Donald Trump Reveals Queen Elizabeth’s Hidden Pain Over Harry and Meghan: ‘She Was Stunned’
The president tells journalist Susan Page what he saw behind the Queen's composure—and why he believes the Sussexes broke her heart.
The late Queen Elizabeth II took many secrets to her grave. According to Donald Trump, one of them was exactly how much Prince Harry and Meghan Markle had broken her heart. In a new book, US President Donald Trump pulled back the curtain on a series of private conversations with the late Queen—and the picture that emerges is one of a monarch who said very little but felt a lot. And the reason behind it was the Sussexes, whose departure from royal life Trump believes, wounded the Queen far more deeply than she ever let on.
"I asked her about it constantly," Trump told journalist Susan Page, whose book The Queen and Her Presidents: The Hidden Hand That Shaped History is published this week. "I'd say, 'Come on, tell me.' 'No, no. It's very nice.' Everybody was nice. She liked everybody." Tom Sykes, writing in The Royalist about the excerpt, flagged this as one of the book's most compelling passages—a window into the Queen's private pain, filtered through the singular lens of a man not exactly known for his own diplomatic restraint. Trump told Page he saw straight through the deflection. "She would always say, 'No, no, would be lovely, lovely,'" he said. "But it wasn't lovely, and I think it hurt her. I really think it hurt her. It was tremendous dissension, and I just don't think they treated her with the respect that she should have, frankly."

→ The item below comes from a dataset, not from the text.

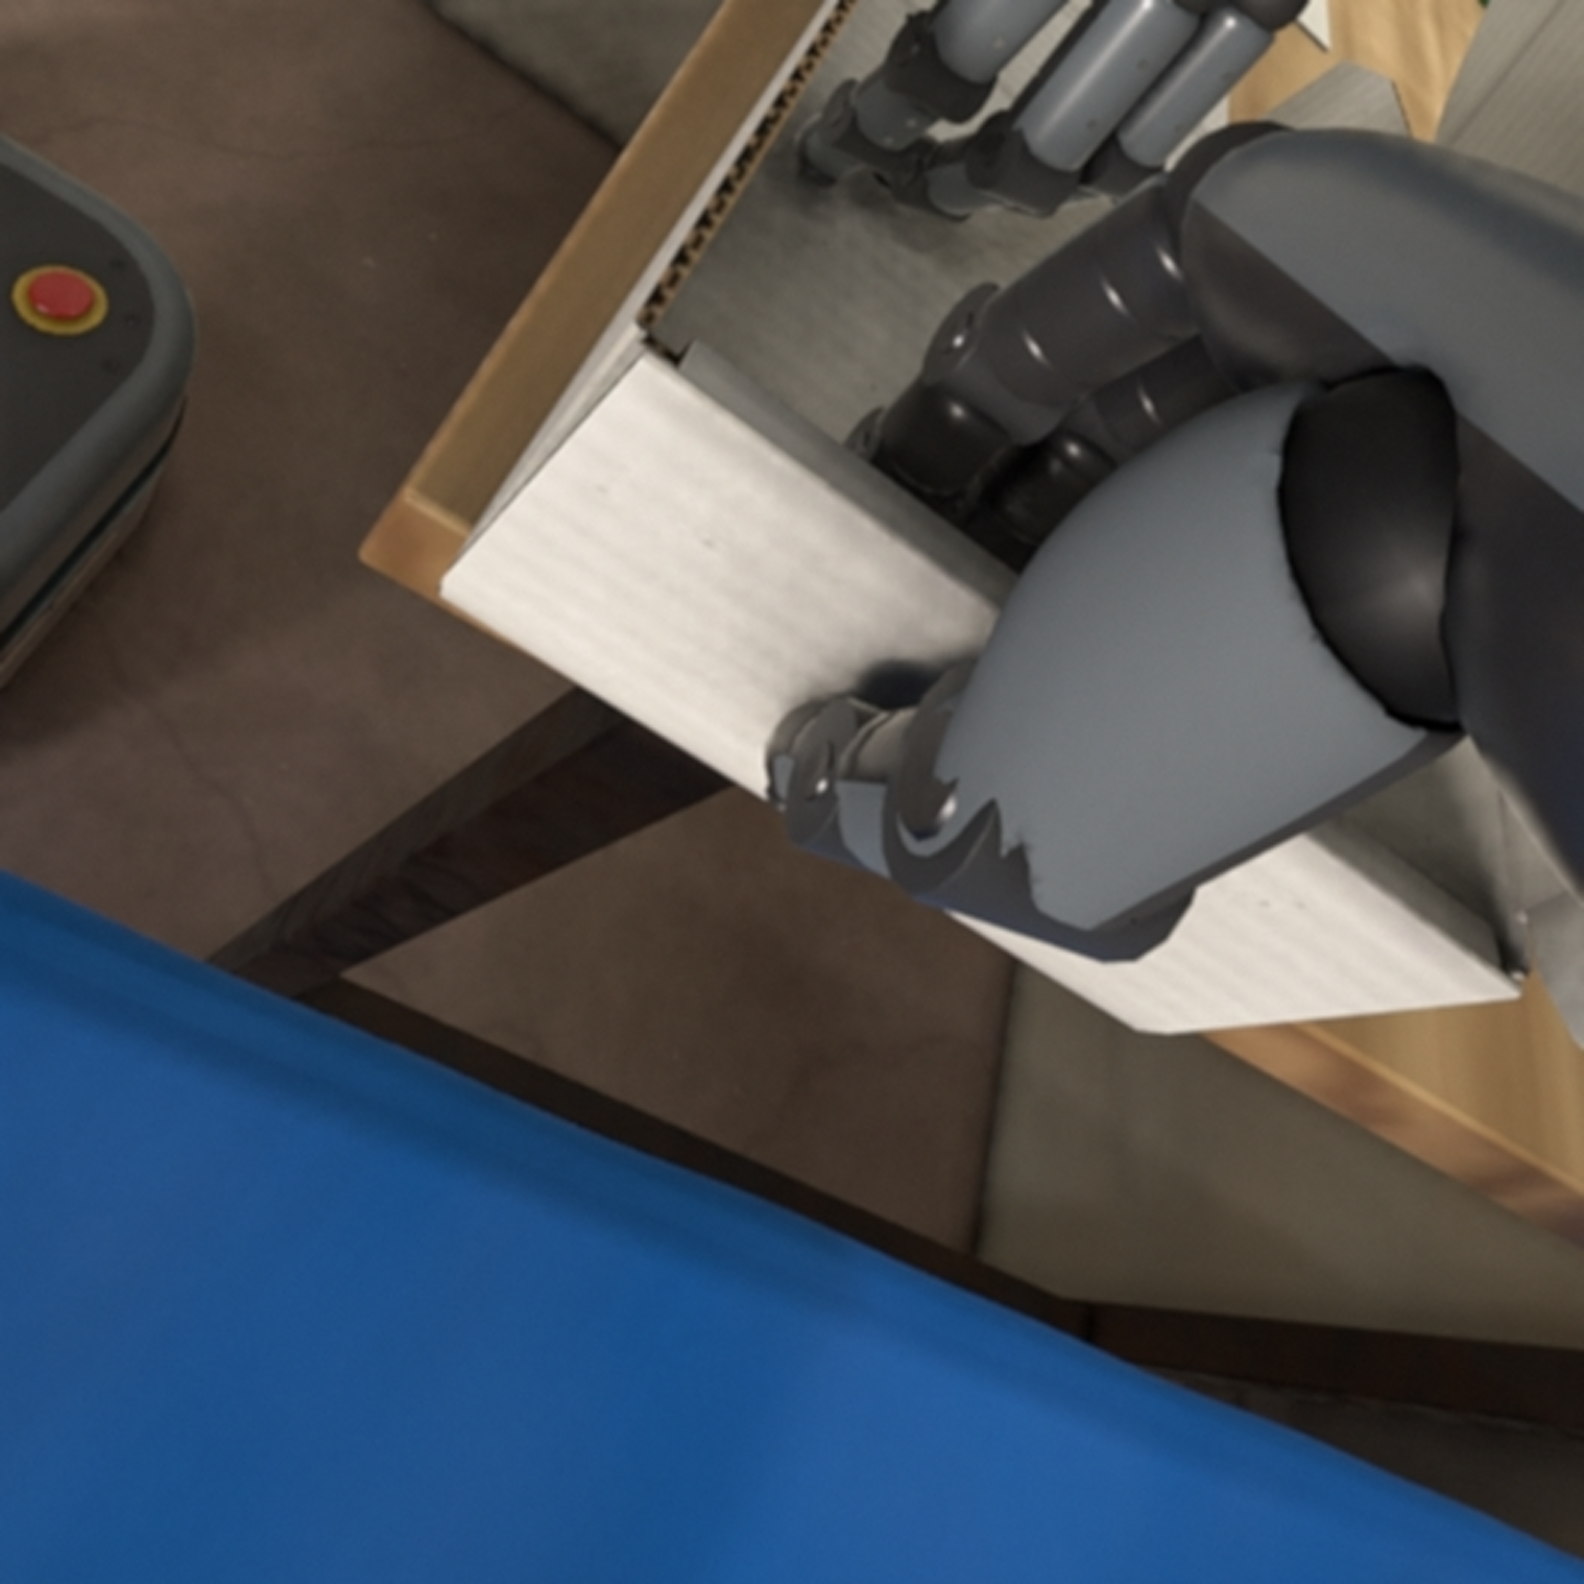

He went further. "I actually told her I couldn't do what she does, because she was very cool on the subject," Trump said. "She would talk about it but never said anything bad about either of them, and I think she loved Harry, really loved Harry. But Harry's been, I feel, led astray. I really do. I think he's been terribly led astray."
Sykes noted that, if one removes the bravado, what remains is a president saying the Queen was devastated by her own grandson. "It's just so disrespectful the way that happened, and she didn't deserve that," Trump told Page. "This is a woman whom everybody respected so much. I think she was stunned by what was happening, actually. She couldn't believe it in real time." The Sussex revelations are not the only bombshells Sykes flags in his coverage of the book.
Sykes also detailed the Queen's private views on Brexit. Page wrote in the book that during a private lunch with Barack Obama on April 22, 2016, the day after her 90th birthday, the Queen made her feelings known. Obama told Page she had effectively asked why a prime minister who understood politics would call a public referendum on a matter of such consequence without knowing the result. Obama said he was surprised by her candor—and that it was the only time she had ever commented directly on British politics to him.
Sykes also notes that Trump was, by his own admission, utterly enchanted by the Queen—and repeatedly tried to get her to say something she shouldn't. He pushed her for her favorite president and prime minister and suggested it must have been Churchill. Each time, she deflected. "No, no, no. He was wonderful, Winston. But they were all so good. They worked so hard." Trump's ultimate conclusion was that, "I couldn't get her to say a bad thing about anybody."